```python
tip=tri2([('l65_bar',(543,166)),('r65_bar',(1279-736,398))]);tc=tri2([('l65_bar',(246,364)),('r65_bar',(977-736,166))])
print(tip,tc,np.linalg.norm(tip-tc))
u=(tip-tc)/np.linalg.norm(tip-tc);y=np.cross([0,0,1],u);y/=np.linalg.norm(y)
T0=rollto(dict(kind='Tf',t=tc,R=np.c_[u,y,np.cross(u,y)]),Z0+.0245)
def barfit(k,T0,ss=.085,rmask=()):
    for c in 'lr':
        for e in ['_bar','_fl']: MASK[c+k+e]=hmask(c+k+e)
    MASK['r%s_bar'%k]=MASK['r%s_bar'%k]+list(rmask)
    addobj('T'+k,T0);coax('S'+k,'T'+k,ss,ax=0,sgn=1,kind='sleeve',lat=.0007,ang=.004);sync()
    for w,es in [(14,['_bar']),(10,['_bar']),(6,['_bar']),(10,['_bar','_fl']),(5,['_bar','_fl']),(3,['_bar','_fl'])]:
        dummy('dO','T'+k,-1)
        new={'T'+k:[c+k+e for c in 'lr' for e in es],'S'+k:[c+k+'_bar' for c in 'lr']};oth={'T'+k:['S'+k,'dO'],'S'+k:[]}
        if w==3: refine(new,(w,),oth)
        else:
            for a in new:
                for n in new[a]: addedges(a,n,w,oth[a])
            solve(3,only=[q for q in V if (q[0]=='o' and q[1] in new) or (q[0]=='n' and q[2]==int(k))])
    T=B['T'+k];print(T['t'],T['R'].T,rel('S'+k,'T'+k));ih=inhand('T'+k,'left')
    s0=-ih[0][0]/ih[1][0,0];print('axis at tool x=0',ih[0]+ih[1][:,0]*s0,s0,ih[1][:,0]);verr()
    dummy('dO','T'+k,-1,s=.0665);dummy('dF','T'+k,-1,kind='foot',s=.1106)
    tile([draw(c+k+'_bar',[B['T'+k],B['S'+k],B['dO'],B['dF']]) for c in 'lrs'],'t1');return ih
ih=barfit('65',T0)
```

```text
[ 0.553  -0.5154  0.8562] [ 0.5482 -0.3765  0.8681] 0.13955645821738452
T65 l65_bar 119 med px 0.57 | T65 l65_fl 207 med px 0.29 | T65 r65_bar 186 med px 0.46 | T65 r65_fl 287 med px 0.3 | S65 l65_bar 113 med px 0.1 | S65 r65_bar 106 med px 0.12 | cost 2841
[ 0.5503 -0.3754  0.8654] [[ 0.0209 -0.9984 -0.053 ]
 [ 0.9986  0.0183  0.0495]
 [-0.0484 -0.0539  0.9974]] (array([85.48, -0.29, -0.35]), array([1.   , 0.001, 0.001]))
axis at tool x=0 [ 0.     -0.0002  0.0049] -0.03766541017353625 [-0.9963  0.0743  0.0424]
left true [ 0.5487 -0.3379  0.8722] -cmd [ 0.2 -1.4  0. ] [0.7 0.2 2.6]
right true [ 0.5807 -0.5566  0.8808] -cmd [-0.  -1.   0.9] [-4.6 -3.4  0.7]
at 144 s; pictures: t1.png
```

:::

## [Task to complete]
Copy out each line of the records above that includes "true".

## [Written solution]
left true [ 0.5487 -0.3379  0.8722] -cmd [ 0.2 -1.4  0. ] [0.7 0.2 2.6]
right true [ 0.5807 -0.5566  0.8808] -cmd [-0.  -1.   0.9] [-4.6 -3.4  0.7]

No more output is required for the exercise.